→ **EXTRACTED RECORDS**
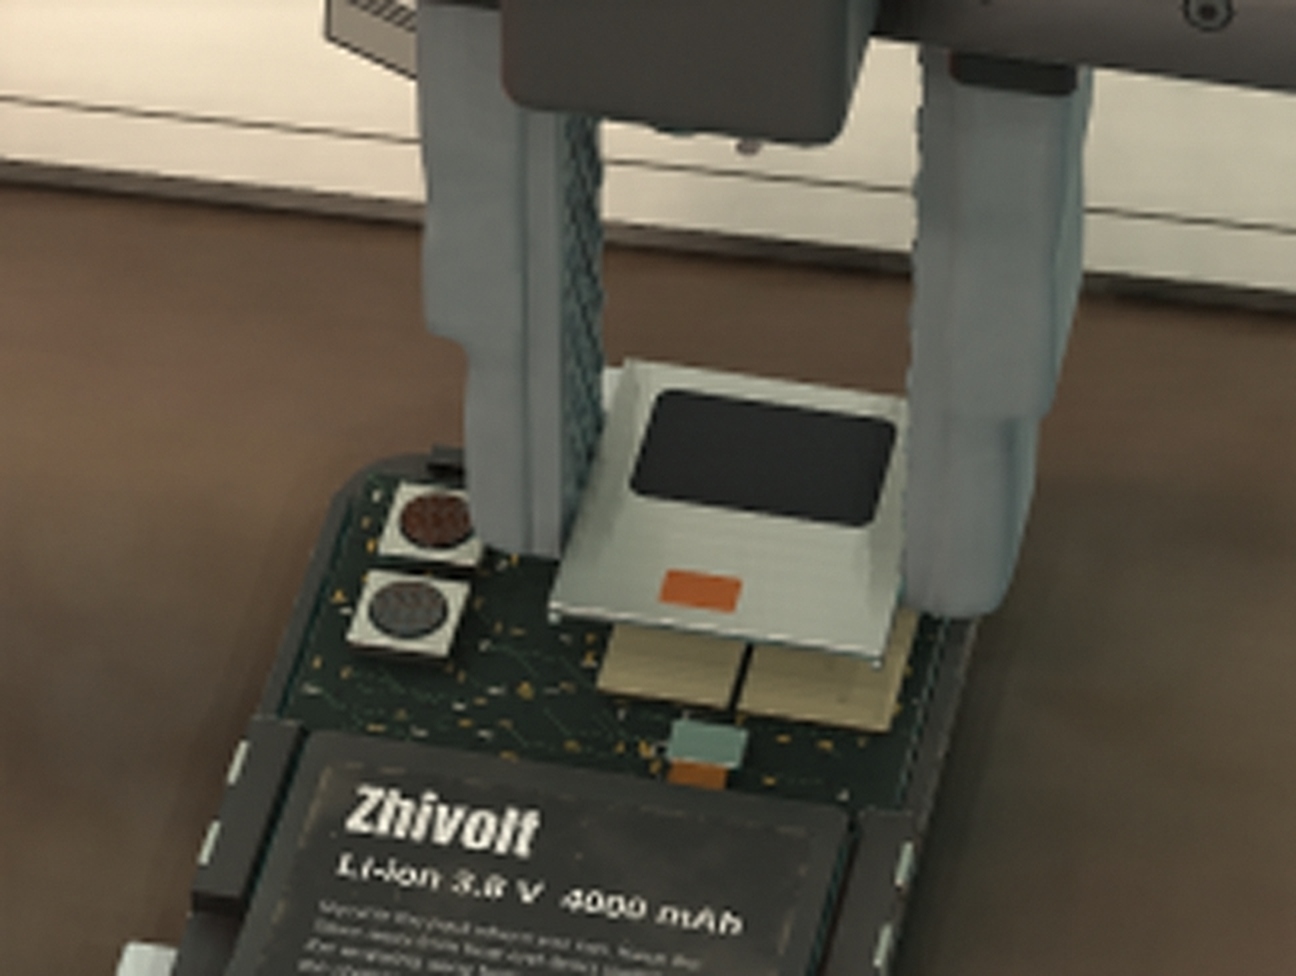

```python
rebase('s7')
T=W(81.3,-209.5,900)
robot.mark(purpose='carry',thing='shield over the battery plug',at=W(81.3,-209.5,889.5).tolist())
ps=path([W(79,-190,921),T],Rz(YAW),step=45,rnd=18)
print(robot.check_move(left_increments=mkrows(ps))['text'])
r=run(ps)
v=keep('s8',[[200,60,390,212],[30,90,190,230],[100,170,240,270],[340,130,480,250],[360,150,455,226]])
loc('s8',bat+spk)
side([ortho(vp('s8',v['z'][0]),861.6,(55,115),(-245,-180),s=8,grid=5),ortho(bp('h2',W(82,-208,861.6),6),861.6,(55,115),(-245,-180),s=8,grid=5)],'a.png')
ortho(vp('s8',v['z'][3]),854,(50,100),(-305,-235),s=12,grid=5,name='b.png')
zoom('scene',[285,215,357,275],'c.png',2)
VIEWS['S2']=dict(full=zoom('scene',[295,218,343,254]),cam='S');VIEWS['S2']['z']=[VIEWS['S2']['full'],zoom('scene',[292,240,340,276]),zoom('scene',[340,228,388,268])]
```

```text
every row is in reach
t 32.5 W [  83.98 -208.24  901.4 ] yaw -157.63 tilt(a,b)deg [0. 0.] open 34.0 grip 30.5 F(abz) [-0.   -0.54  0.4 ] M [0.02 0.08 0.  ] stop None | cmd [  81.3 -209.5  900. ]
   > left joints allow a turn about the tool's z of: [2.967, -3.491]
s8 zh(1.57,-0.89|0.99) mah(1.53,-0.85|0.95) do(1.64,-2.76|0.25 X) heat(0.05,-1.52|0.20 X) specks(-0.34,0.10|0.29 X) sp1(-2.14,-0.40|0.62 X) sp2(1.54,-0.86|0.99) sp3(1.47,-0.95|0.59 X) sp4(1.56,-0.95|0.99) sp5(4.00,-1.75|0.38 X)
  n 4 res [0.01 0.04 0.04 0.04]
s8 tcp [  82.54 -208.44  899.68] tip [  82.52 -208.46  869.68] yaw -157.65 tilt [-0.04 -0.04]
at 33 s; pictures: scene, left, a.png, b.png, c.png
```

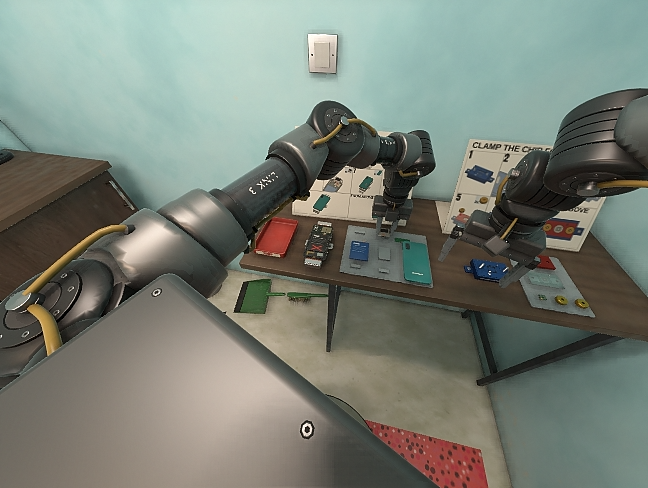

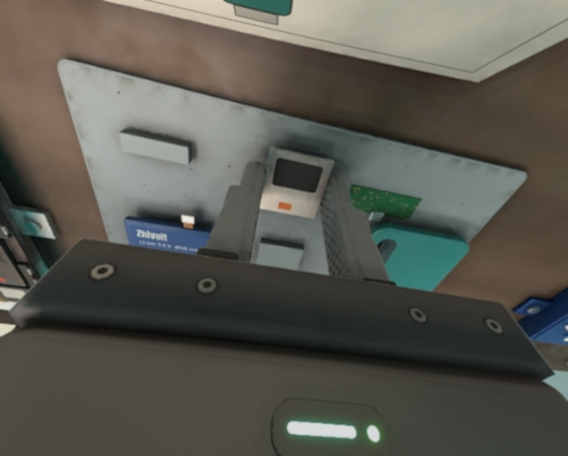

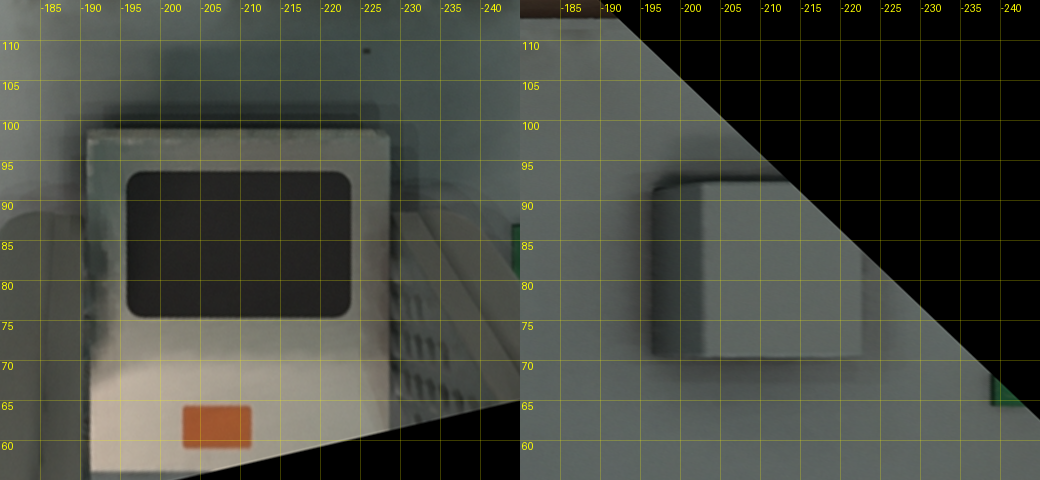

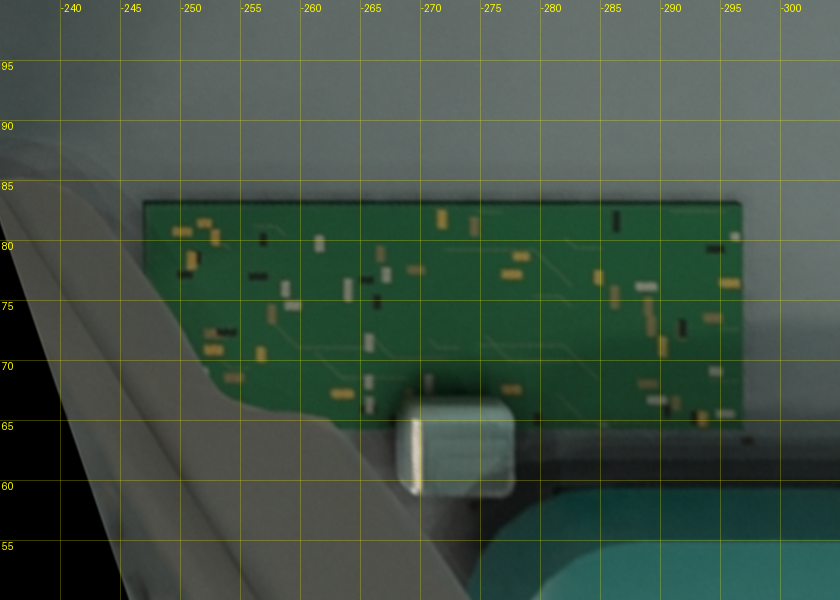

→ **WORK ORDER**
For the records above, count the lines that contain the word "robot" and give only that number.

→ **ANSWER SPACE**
2